Let $X$ be an open subset of $\mathbb{R}^{n}$ and $\Omega$ be a measure space. Suppose that the function $f:X\times\Omega \longrightarrow \mathbb{R} $ satisfies the following theorem conditions:
- $f(x,\omega)$ is a measurable function of $\omega$ for each $x\in X$.

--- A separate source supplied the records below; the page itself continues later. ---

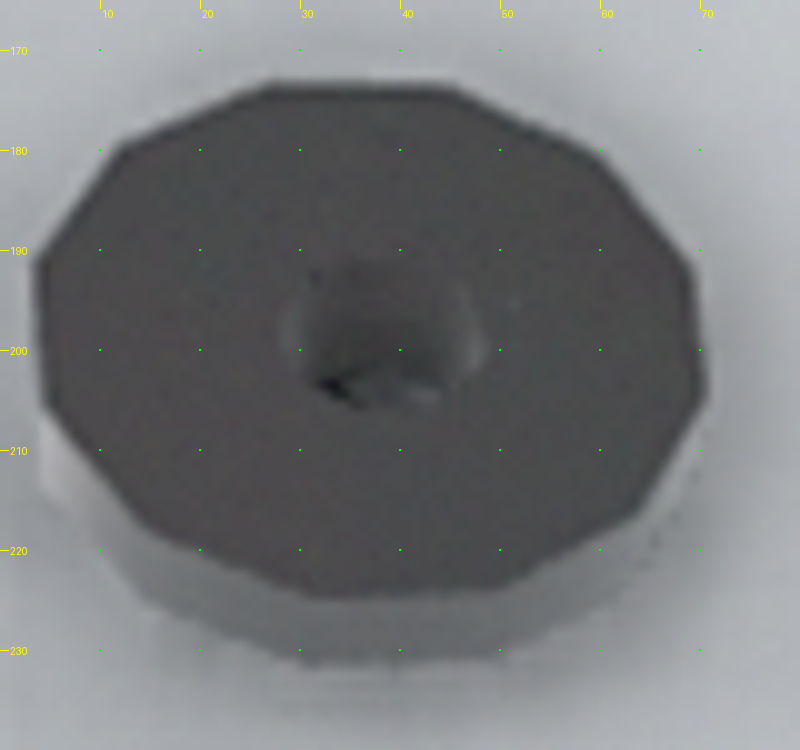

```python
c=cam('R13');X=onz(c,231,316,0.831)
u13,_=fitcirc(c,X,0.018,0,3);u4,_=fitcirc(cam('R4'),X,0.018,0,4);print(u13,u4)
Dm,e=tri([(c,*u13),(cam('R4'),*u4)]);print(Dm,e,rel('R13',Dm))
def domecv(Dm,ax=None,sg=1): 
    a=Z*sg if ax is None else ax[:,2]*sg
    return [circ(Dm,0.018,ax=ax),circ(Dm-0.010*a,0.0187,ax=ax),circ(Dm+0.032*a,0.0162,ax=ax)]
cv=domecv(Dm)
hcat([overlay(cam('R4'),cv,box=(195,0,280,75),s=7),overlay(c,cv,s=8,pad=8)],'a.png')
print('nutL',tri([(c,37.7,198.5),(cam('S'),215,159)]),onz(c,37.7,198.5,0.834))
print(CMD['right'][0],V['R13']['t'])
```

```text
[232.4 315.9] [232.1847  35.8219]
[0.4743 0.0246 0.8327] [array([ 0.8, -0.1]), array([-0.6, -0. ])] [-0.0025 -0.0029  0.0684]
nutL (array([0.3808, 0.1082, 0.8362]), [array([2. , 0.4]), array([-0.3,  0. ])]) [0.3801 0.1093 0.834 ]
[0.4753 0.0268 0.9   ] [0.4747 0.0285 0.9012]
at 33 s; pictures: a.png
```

- For almost all $\omega \in \Omega$, the derivative $\frac{\partial f(x,\omega)}{\partial x_{i}}$ exists for all $x \in X.$
- There is an integral function $\Theta:\Omega\longleftrightarrow \mathbb{R}$ such that $|\frac{\partial f(x,\omega)}{\partial x_{i}}|\leq \Theta$ for all $x \in X.$ Then $$\frac{\partial }{\partial x_{i}}\int_{\Omega}^{}f(x,\omega)dP(\omega)=\int_{\Omega}^{}\frac{\partial}{\partial x_{i}}f(x,\omega)dP(\omega).$$
I have got a problem where other conditions satisfy except the openness. Can I invoke the theorem where $X$ is closed subset of $\mathbb{R}^n.$
If I choose my $X=\{(x_{1},x_{2},..,x_{n})\in \mathbb{R}^n| \ x_{1}+x_{2}+...+x_{n}=1\}$, and $f(x,\omega)=\bigg[max\bigg(\sum_{i=1}^{n}x_{i}(t-r_{i}),0\bigg)\bigg]^\alpha$ where $\alpha \geq 1$, $t$ be a constant and $r_{i}'s$ are random variables, Will the theorem work now.